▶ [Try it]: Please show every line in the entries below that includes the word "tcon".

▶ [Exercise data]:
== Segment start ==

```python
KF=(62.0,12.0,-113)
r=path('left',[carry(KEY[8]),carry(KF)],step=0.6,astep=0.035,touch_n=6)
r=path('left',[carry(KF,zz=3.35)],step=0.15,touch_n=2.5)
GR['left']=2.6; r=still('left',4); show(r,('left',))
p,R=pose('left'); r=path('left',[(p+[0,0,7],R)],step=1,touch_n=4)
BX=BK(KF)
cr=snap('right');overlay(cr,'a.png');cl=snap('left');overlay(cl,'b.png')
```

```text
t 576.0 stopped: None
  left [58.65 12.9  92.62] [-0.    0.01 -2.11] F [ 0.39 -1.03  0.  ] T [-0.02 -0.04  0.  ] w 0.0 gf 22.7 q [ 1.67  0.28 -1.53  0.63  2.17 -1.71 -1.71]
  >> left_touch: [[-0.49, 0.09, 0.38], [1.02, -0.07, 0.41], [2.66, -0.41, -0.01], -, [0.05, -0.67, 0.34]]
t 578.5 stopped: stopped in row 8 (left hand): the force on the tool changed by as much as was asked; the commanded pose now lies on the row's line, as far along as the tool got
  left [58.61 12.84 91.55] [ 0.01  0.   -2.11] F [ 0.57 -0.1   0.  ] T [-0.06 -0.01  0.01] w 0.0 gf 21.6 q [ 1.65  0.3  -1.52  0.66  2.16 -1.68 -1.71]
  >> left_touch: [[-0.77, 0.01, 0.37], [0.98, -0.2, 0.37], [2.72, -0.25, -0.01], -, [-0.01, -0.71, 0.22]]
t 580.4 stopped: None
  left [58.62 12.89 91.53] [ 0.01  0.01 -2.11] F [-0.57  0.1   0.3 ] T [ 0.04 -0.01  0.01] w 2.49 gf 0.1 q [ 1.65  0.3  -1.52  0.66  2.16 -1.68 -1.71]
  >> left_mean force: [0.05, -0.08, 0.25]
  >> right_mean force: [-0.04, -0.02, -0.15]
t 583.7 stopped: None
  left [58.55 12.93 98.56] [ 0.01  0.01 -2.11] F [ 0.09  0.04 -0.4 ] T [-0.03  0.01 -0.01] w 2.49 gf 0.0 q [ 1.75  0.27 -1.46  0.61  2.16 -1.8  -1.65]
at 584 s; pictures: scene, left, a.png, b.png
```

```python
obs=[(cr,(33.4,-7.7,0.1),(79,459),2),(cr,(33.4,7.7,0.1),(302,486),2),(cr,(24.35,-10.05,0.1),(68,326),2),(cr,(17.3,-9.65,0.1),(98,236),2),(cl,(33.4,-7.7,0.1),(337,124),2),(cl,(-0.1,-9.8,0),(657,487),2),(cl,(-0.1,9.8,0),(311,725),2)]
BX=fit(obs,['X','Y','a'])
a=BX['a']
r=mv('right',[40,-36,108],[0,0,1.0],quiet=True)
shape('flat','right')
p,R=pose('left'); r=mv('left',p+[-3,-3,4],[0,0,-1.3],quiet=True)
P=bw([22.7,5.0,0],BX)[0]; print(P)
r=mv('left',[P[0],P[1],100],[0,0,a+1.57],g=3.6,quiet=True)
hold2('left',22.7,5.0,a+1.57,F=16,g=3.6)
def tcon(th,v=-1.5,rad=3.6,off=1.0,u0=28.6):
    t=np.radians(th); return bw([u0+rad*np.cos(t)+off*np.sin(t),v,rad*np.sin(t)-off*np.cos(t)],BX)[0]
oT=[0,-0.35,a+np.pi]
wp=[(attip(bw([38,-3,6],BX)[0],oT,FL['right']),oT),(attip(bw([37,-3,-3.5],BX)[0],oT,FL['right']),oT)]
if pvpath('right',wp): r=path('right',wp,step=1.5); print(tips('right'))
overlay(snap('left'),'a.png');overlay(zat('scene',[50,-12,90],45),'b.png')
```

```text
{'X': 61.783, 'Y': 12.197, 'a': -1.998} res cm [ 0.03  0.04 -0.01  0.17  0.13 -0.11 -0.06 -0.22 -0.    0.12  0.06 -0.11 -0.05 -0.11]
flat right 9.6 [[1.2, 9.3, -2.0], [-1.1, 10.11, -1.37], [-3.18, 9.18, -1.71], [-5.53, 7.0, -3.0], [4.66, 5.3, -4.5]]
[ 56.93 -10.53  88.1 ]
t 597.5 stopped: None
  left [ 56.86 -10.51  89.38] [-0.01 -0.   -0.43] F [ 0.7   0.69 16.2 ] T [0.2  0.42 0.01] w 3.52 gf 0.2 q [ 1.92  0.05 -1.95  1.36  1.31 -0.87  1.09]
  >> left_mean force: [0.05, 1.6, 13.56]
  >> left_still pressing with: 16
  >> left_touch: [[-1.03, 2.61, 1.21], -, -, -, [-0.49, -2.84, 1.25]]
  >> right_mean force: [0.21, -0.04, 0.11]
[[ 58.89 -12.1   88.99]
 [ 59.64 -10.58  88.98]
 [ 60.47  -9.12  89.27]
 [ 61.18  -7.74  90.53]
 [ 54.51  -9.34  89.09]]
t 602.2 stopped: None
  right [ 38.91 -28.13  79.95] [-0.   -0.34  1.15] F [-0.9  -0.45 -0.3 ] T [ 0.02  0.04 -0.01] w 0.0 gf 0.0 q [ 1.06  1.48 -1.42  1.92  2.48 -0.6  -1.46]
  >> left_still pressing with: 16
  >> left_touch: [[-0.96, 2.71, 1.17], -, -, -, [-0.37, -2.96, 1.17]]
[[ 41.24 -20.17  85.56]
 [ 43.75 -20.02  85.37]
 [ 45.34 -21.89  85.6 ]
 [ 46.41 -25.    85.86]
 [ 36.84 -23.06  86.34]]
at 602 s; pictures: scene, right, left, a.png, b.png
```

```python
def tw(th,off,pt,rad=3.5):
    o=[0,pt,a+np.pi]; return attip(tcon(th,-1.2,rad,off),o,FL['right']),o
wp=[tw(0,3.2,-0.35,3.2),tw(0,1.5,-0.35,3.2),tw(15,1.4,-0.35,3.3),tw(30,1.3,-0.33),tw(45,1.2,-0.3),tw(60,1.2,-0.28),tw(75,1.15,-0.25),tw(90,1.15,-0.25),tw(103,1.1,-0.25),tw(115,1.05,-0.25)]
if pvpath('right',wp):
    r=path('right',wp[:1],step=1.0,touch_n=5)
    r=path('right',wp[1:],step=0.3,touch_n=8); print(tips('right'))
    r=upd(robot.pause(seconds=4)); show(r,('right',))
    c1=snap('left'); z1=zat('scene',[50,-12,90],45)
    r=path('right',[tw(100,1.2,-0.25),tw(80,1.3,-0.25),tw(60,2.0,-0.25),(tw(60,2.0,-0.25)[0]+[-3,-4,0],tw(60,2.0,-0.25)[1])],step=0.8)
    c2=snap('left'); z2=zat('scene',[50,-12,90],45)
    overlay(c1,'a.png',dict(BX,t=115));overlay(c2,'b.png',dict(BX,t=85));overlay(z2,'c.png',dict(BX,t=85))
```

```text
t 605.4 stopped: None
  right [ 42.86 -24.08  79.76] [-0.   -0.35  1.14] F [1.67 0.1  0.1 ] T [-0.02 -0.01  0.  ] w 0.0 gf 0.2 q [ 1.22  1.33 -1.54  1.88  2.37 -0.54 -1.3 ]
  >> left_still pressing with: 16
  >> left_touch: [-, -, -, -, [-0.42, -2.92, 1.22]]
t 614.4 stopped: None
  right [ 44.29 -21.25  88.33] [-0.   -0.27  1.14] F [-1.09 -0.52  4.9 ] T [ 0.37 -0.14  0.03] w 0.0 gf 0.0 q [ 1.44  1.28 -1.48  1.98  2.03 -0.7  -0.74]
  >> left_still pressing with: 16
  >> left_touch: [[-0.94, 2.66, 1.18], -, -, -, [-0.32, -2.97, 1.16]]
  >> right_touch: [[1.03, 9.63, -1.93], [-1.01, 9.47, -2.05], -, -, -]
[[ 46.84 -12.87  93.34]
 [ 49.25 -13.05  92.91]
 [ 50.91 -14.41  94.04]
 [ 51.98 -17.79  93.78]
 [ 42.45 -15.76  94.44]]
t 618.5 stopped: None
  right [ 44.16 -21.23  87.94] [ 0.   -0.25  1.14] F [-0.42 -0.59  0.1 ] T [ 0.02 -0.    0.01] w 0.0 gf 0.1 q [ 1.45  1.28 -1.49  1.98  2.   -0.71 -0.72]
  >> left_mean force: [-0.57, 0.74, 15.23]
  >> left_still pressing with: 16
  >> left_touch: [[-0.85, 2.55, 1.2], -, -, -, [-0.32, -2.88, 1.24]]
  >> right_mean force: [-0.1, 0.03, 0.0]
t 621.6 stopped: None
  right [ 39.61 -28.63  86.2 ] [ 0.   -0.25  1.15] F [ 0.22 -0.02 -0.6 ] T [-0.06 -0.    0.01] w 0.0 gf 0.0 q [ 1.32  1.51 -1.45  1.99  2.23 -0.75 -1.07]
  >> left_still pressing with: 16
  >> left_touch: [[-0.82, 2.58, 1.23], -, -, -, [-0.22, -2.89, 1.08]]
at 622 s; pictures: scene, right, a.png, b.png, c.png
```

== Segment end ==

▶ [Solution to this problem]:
def tcon(th,v=-1.5,rad=3.6,off=1.0,u0=28.6):
    o=[0,pt,a+np.pi]; return attip(tcon(th,-1.2,rad,off),o,FL['right']),o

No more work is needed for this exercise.